My wife grew up in Upper East Side Wasp comfort in the fifties and sixties and, in her recollection, never once went with her parents to a restaurant. The city before Clay was a stodgy, formal (you had to dress for it), upper-class, adult place (or, conversely, a hardscrabble, urban jungle). Clay, as an out-of-towner, saw the city with a different sort of enthusiasm and potential. New York Magazine turned the city into a middle-class (okay, upper-middle-class) playground. It took it away from the inbred upper class (and, as well, from the inbred lower class).
Clay’s chronicles of life in the city were not about the remoteness of power and status and prestige but about the immediacy of those things, even the intimacy, and the excitement, the buzz, of power gained and power lost. (This is really the point about the New Journalism that Felker helped invent.) My first memory of New York Magazine—I am 15 years old, in suburban New Jersey—is of a very snarky story about Nelson Rockefeller. By bringing the large and powerful down to size, you could, of course, begin to see yourself in those roles—and shortly we were all role-playing.
Clay Felker, the boy from Missouri, created the yuppie (long before the word).
Or the new meritocracy. And the new free agent. And the new entrepreneur.
There would be, of course, a certain order of snobbishness that was appalled (my mother-in-law is still appalled) by all of this graspiness and personal transformation. But old-line snobbishness mostly rolled over—indeed, both the Times and The New Yorker, those staunch supporters of old-line Manhattan, went through their own wrenching transitions to become part of the new, buzz-worthy, Felkerized, consumer world. (Not, of course, that it became a world without snobbishness, but certainly the snobbishness became more inclusive and polymorphous.)
But back to Alan Patricof.
Clay’s own over-the-top ambition was expansive, overflowing (he was always promising to make writers famous—and often delivering on that promise), and loquacious.
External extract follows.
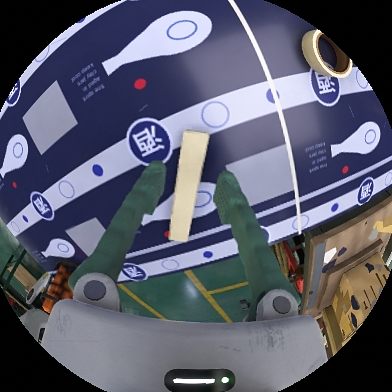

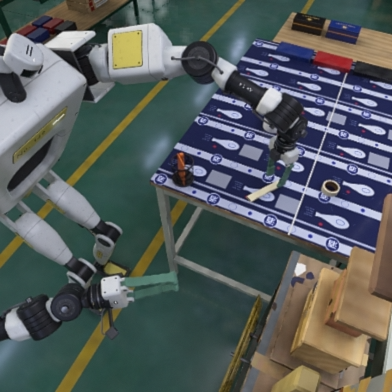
There was probably no more enthusiastic and nuanced a running commentary (except in the pages of New York Magazine itself) on the headiness and pitfalls and methods of fame and celebrity and achievement and social climbing than what came from Clay himself (who, in addition to founding and running New York, had bought The Village Voice and started New West magazine in California). Clay, like New York, was not too circumspect. Accordingly, everybody who was anybody came to know that Clay and Patricof hated each other.
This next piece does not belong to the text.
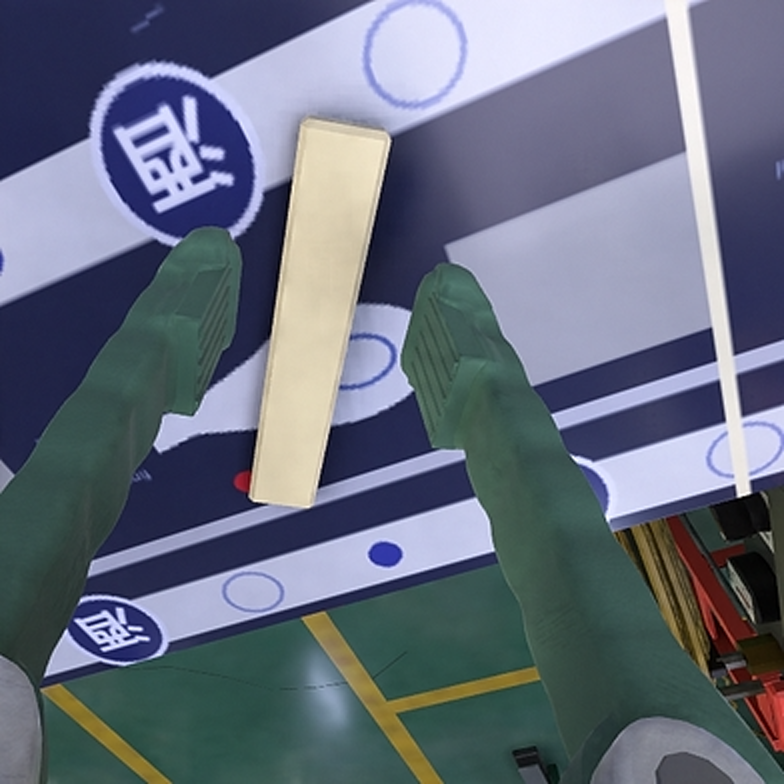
There is an oft-told story of Clay yammering about his terrible relations with Patricof one evening in East Hampton to dinner companions who, unfortunately, included the Australian Rupert Murdoch, who, shortly after this dinner, called Patricof and bought out (with several other shareholders selling to him, too) a controlling interest in New York.
Fourteen years later, having himself overreached, Murdoch would be forced to relinquish the magazine to Primedia, our present owner.
This is the game we play—and New York Magazine is one of its great trophies.